Excepto Lily. Lily lo sabría. Él le diría por qué no era libre, y ella podría llegar a comprender, pero también lo despreciaría por ello.

—¿Te encuentras bien? — Preguntó Lily, mientras le tocaba el brazo—. Parece que te sintieras horriblemente mal.

Artemas se levantó y dejó caer las manos a un costado, con los puños apretados.

—Recuperaré tu maldita granja. Lo haré aunque me lleve el resto de mi vida. Jamás me perdonarás si no lo hago.

 

Para cuando emergieron del bosque, en el extremo del camino de los MacKenzie, el sol de la tarde formaba sombras largas. Lily miró con tristeza la huella del jeep, que se perdía en el antiguo bosque. El camino tenía unos tres kilómetros, a lo largo de los cuales pasaba junto a enormes robles, nogales y arces, y siempre había conectado Sauce Azul con la tierra de su familia. Antes de que llegaran los MacKenzie y los Colebrook, había sido parte de una ruta de caza cheroqui.

—Dime en qué piensas —dijo Artemas, y Lily se dio cuenta de que había estado observando su rostro.

—En la historia —respondió, con un nudo en la garganta. Sentía el dolor en carne viva, y no pudo decir más. Se detuvo en medio del camino de grava, mientras prestaba atención a todo de manera frenética, bombardeada por vividos detalles: las diminutas violetas que crecían junto a las zanjas, las cercas de alambre y las pasturas que se abrían hacia el otro lado del camino, el sendero de arcilla roja que serpenteaba entre los pastos y, más lejos, los sauces y huertos que se agrupaban alrededor de la casa.
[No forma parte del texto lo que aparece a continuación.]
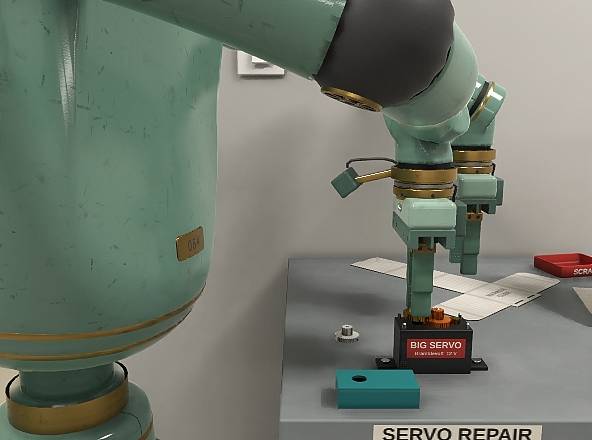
Moriré sin todo esto. Moriré sin Artemas, pensó. Eran ideas cobardes, y las desechó. Su gente tenía resistencia, coraje y fe… Artemas partiría pronto. Ella misma empacaría sus cosas y se iría en pocos días. Sobreviviría, aprendería, prosperaría. Y conservaría la esperanza de un futuro en que él no fuera a elegir su otra vida antes que esta, antes que a ella.

 

Permanecieron despiertos la mayor parte de la noche, conversando. Hablaron de cosas sencillas, inocentes, que tejían una trama más apacible entre ambos: música, libros, cine, comida. Hablaron de cómo era contemplar una puesta de sol, del aroma del aire después de la lluvia. Artemas tocó el viejo piano vertical desafinado que había en la sala. Lily no sabía que la abuela de Artemas le había enseñado.

Poco antes del amanecer, Lily se quedó dormida sobre el sofá, mientras Artemas tocaba una melodía inquietante y agridulce. Lo último que percibió fue que él la cubría con una manta y le acariciaba suavemente el pelo.

Tal vez la predicción de Manita fuera correcta. Sería solo cuestión de tiempo.